He says, “I did not realize it at the time, but what I was yearning for and trying to do was to decolonize and re-indigenize my mind. But we lived far away from our Indigenous homelands and did not know our relatives in those places. We lived in Los Angeles and spent some time nearly every year visiting relatives in Berkeley and San Francisco. Being in California in the 1960s helped me to sense that there was possibly a very different, better way to live, but I did not know what that would be. Mother Earth was calling me.”
In the late 1960s he became a socialist and helped start a chapter of Students for a Democratic Society (a precursor to Democratic Socialists of America) in his high school and actively protested the Vietnam War. When he turned 18 he refused to register for the draft and soon after registered as a conscientious objector. In 1970, after participating in the first Earth Day event, he went to live on a commune near the North Cascades National Park in Washington for a year, then joined another commune in Oregon.

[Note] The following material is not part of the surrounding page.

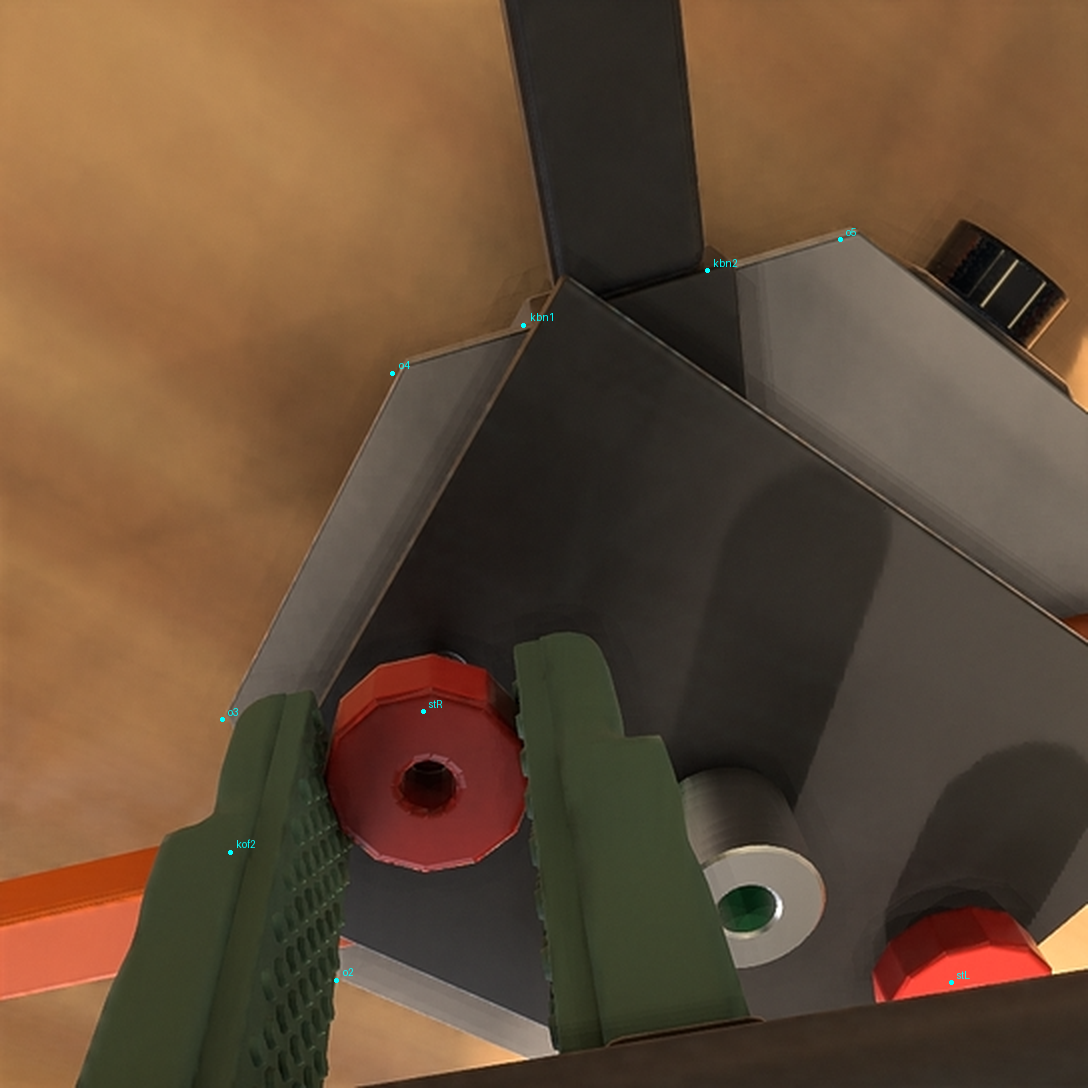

He and Barb, who would become his wife, left that commune in 1973 to live on their own for awhile and start their family. They returned to semi-communal living in 1981 in an intentional community southeast of Eugene, Oregon, until they moved with their four children to the Flathead Indian Reservation in Montana, in 1985. That is when they began living with the five-acre farm that they still live on now — as he says, “the place we belong to. We have done a lot of habitat regeneration work here, including creating wetlands and forests, and we also cultivate some food crops, for life, not for money.”
You’ll need to register to join the Zoom meeting. Soon after the event we’ll post the lightly edited video on our YouTube channel.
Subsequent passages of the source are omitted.